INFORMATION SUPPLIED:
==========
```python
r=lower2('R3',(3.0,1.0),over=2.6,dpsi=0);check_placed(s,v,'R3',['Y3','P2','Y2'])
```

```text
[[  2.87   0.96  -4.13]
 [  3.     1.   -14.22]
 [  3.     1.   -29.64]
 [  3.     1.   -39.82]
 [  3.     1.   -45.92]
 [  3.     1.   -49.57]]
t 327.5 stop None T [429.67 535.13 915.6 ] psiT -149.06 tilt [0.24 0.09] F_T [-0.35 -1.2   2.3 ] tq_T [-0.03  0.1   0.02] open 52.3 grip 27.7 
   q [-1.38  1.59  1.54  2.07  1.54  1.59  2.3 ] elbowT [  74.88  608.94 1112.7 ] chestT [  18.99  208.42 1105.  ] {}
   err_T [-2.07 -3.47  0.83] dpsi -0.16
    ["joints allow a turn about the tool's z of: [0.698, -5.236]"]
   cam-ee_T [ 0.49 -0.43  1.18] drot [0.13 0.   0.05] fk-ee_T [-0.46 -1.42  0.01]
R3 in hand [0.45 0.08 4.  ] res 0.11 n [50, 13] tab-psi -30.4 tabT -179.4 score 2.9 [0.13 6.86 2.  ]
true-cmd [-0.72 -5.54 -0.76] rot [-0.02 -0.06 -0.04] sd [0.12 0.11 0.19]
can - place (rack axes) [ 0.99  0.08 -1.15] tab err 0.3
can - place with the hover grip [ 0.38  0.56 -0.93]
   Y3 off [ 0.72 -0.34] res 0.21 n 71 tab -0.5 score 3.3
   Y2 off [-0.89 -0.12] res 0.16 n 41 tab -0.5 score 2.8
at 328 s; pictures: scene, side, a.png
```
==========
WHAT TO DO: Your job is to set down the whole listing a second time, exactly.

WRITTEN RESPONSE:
```python
r=lower2('R3',(3.0,1.0),over=2.6,dpsi=0);check_placed(s,v,'R3',['Y3','P2','Y2'])
```

```text
[[  2.87   0.96  -4.13]
 [  3.     1.   -14.22]
 [  3.     1.   -29.64]
 [  3.     1.   -39.82]
 [  3.     1.   -45.92]
 [  3.     1.   -49.57]]
t 327.5 stop None T [429.67 535.13 915.6 ] psiT -149.06 tilt [0.24 0.09] F_T [-0.35 -1.2   2.3 ] tq_T [-0.03  0.1   0.02] open 52.3 grip 27.7 
   q [-1.38  1.59  1.54  2.07  1.54  1.59  2.3 ] elbowT [  74.88  608.94 1112.7 ] chestT [  18.99  208.42 1105.  ] {}
   err_T [-2.07 -3.47  0.83] dpsi -0.16
    ["joints allow a turn about the tool's z of: [0.698, -5.236]"]
   cam-ee_T [ 0.49 -0.43  1.18] drot [0.13 0.   0.05] fk-ee_T [-0.46 -1.42  0.01]
R3 in hand [0.45 0.08 4.  ] res 0.11 n [50, 13] tab-psi -30.4 tabT -179.4 score 2.9 [0.13 6.86 2.  ]
true-cmd [-0.72 -5.54 -0.76] rot [-0.02 -0.06 -0.04] sd [0.12 0.11 0.19]
can - place (rack axes) [ 0.99  0.08 -1.15] tab err 0.3
can - place with the hover grip [ 0.38  0.56 -0.93]
   Y3 off [ 0.72 -0.34] res 0.21 n 71 tab -0.5 score 3.3
   Y2 off [-0.89 -0.12] res 0.16 n 41 tab -0.5 score 2.8
at 328 s; pictures: scene, side, a.png
```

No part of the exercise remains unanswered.